By far, the most resistance Watt-Cloutier has experienced has been from “white men from warm countries”; and not only from those who run the endless backroom negotiations at international conferences, but also well-meaning and misguided activists. Greenpeace supports the Inuit's right to a clean environment, but protest their (sustainable and culturally imperative) seal hunt. The Sea Shepherds attempted to block Watt-Cloutier from receiving an environmental award because of her people's (sustainable and culturally imperative) whaling activities. Not only could Al Gore's people not squeeze in even a phone call between Watt-Cloutier and her co-nominee for the Nobel Peace Prize, but Paul McCartney never responded to her invitation to have him come north and witness in person the seal harvest that he maligns. Activists have recently prompted the US government to put the polar bear on the endangered species list, and not only did that collapse the Inuit guide/hunting industry, but according to the Inuit themselves, polar bear numbers are steady and not in decline.

The most interesting issue facing the Inuit today is that of resource extraction: As the ice melts and the northern waters become navigable, there's a potential resource boom in store for the region's indigenous people.

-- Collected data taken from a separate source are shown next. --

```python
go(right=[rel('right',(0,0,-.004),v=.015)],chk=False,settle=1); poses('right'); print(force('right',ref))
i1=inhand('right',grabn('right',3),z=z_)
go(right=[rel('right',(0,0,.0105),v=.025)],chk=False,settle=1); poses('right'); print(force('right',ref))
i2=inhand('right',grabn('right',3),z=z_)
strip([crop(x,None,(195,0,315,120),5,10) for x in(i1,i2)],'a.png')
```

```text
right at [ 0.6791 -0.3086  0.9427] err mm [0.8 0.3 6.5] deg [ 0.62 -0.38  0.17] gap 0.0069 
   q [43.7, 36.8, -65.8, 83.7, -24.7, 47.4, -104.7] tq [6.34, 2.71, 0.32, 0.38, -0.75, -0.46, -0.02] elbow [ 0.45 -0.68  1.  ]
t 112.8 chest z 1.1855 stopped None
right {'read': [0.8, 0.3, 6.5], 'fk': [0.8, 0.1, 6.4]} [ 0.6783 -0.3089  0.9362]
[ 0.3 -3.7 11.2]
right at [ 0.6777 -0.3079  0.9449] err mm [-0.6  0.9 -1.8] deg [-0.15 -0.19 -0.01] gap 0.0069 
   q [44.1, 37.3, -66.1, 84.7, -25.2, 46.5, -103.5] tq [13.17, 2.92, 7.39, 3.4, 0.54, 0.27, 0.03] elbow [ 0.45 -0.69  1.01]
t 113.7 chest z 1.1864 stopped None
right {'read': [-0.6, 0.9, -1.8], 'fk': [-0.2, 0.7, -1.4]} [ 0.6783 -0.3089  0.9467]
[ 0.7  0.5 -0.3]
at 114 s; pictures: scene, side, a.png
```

Watt-Cloutier is very aware of the potential hypocrisy of her long having represented her people as victims of the fossil fuel industry just as they (who have otherwise lost the ability to sustain themselves through traditional means) are about to benefit greatly from this same industry. While Watt-Cloutier doesn't disparage those who might seek this kind of prosperity, she believes that the only viable way forward is to continue to battle for the right to be cold; to attempt to return the Arctic to the conditions that would allow her own grandson to learn the wisdom, patience, and courage that a traditional hunting trip imparts from elders to youth. I have no idea if those days are gone forever.

It's easy for us “southeners” to say, “Well, the Inuit will need to move down to the cities”, or “Those Uros will need to move off of Lake Titicaca”: after all, humankind has always been mobile and adaptable in the face of changing climate; we survived the ice ages, right? But Watt-Cloutier really impresses on the point that there is value and spirituality inherent in a traditional way of life; that the foods her people harvest nourish more than the body; that they should have the right to express their traditional ways. As she so impressed me with the human face of this issue, I can't fault that conclusion.

If the theme of this year's Canada Reads contest was “The book Canada needs right now”, I have no idea how The Right To Be Cold didn't win.